How we can move past the self–interests, racism, and short sightedness?

Push past the knowledge holders instead of knowledge sharers?

Push past those who would prefer to hold back more than move forward?

How do we push past those who REALLY do NOT care about people and cultures, despite the rhetoric, and move into a future of sustainability and thriving villages?

As we move into this season of not only cold but also of getting together for holidays, village events but also meetings and working on regional issues I will be watching and hoping we can really accomplish something towards helping people learn and be able to comment on those issues dear to them.

This is the time of year when most organizations in Alaska get together to discuss not only what has happened but also what needs to happen, from businesses organizations, fishing regulation agencies to tribal organizations.  Most all meet in the next six month at one time or the other to tackle a range of issues.

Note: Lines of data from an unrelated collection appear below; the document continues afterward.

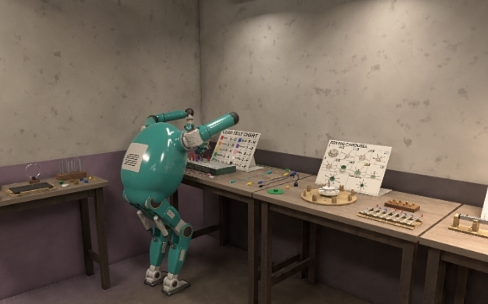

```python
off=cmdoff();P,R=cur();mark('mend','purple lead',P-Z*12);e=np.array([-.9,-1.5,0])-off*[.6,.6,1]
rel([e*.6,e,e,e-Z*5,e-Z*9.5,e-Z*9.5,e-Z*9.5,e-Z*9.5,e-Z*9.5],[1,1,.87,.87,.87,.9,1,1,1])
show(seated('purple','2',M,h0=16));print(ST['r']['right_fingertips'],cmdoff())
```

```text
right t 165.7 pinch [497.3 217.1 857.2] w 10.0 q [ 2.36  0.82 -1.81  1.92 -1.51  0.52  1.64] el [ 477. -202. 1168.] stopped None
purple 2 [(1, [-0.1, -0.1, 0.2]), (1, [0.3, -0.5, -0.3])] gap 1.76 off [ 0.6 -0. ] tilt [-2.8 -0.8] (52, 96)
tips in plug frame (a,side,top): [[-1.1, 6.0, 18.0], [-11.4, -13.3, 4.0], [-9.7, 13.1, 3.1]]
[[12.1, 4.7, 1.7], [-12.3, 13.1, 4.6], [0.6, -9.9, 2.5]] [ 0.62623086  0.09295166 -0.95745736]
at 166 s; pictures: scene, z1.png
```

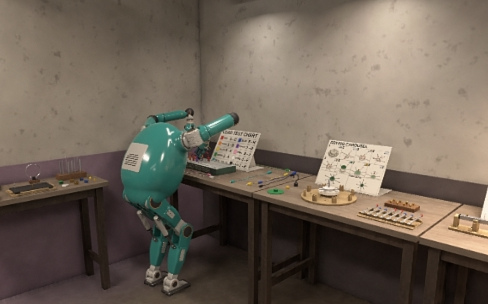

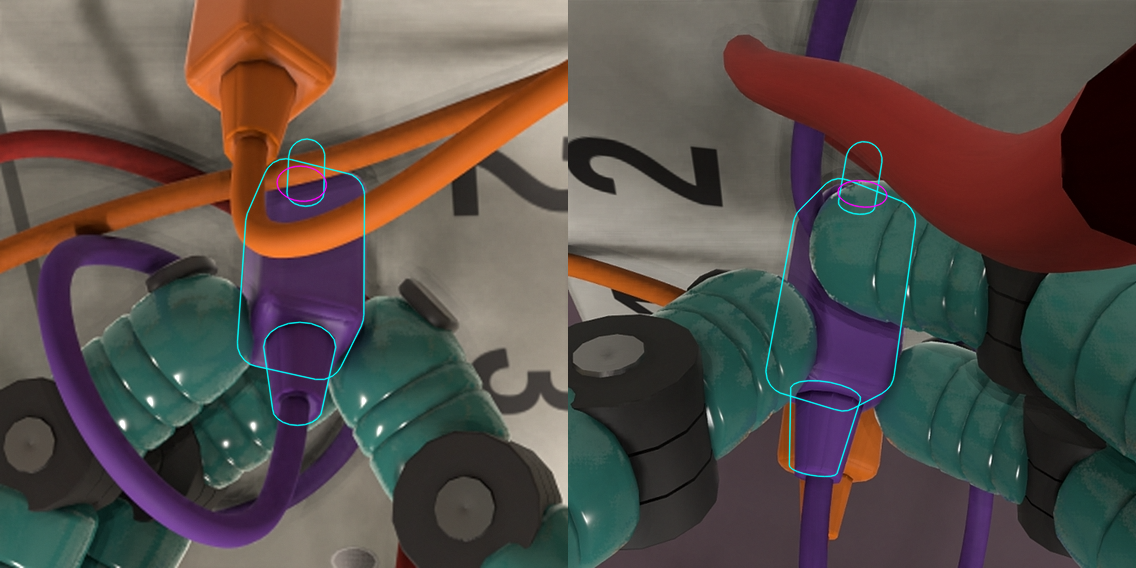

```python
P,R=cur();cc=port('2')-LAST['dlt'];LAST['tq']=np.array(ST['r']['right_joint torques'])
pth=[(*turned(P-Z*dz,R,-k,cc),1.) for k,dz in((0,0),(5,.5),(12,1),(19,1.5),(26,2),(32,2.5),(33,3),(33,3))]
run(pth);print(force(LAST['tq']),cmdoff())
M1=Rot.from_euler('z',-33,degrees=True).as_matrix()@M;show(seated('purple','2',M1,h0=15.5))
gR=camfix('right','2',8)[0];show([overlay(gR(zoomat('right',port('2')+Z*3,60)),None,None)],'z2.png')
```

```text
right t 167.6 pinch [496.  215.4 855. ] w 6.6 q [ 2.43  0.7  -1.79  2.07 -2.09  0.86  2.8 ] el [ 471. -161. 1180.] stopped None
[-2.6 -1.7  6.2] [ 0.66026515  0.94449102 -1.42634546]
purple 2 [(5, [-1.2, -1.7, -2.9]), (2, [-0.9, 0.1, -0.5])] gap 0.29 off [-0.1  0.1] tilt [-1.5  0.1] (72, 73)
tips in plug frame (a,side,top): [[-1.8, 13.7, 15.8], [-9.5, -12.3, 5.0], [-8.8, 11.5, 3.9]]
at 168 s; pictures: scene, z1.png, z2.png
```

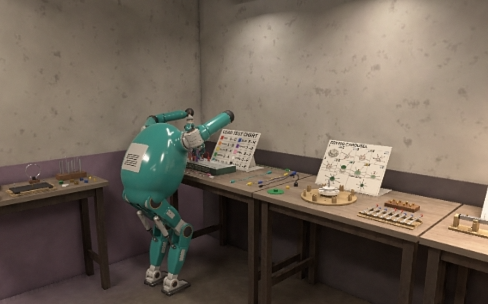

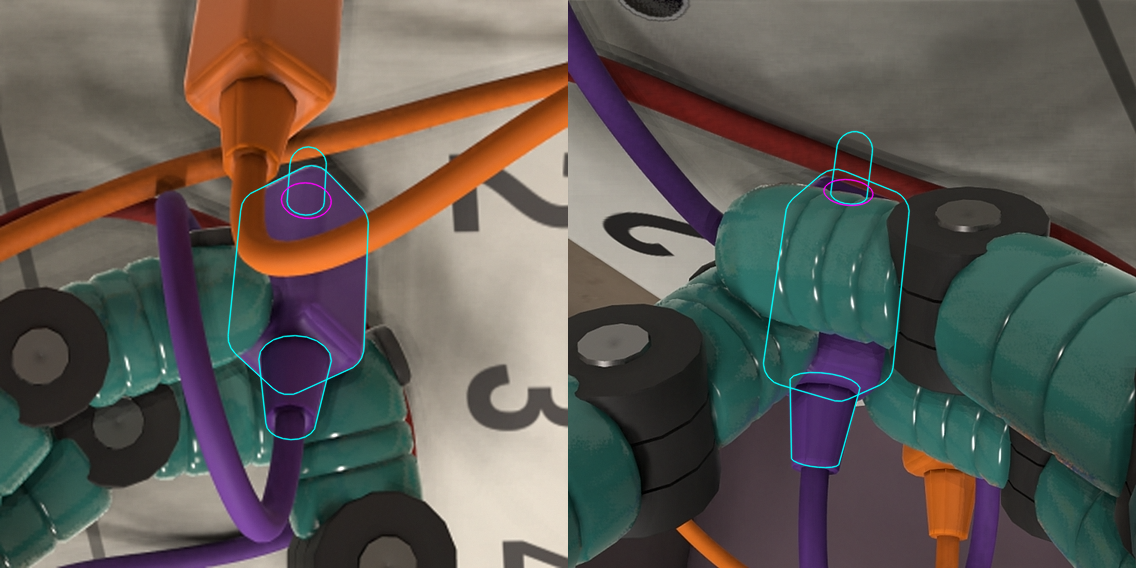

How do we work to show a complete picture of what village life is like,  work against those who stack the meetings/testimony (using monies that SHOULD be going to help) with only those who speak to only one side of an issue and move into REAL addressing of issues??

I hope, maybe, after the last 18 months or so and all the ‘outside’ attention we have garnered as a state it will make people realize we ARE on a world wide stage.

That our decisions and the directions we choose will impact many and for years to come.

Watching, and at times participating, has made me all the more determined to help others learn what they need so they too can speak up.

We need the tongues and feet of many to move forward.

Letting someone else always speak for you, even if you do not totally understand, is not acceptable.

To help people realize they have a right to by-laws, to minutes, to resolutions of their village governments, tribal governments and regional organizations.

If you are a member of an organization and you can’t get this information, ask WHY!!  Better yet ask, “WHY THE HELL NOT?”.

The “information holders” have to go!!

We have to move toward the people who are “information sharers” so we can ALL move forward.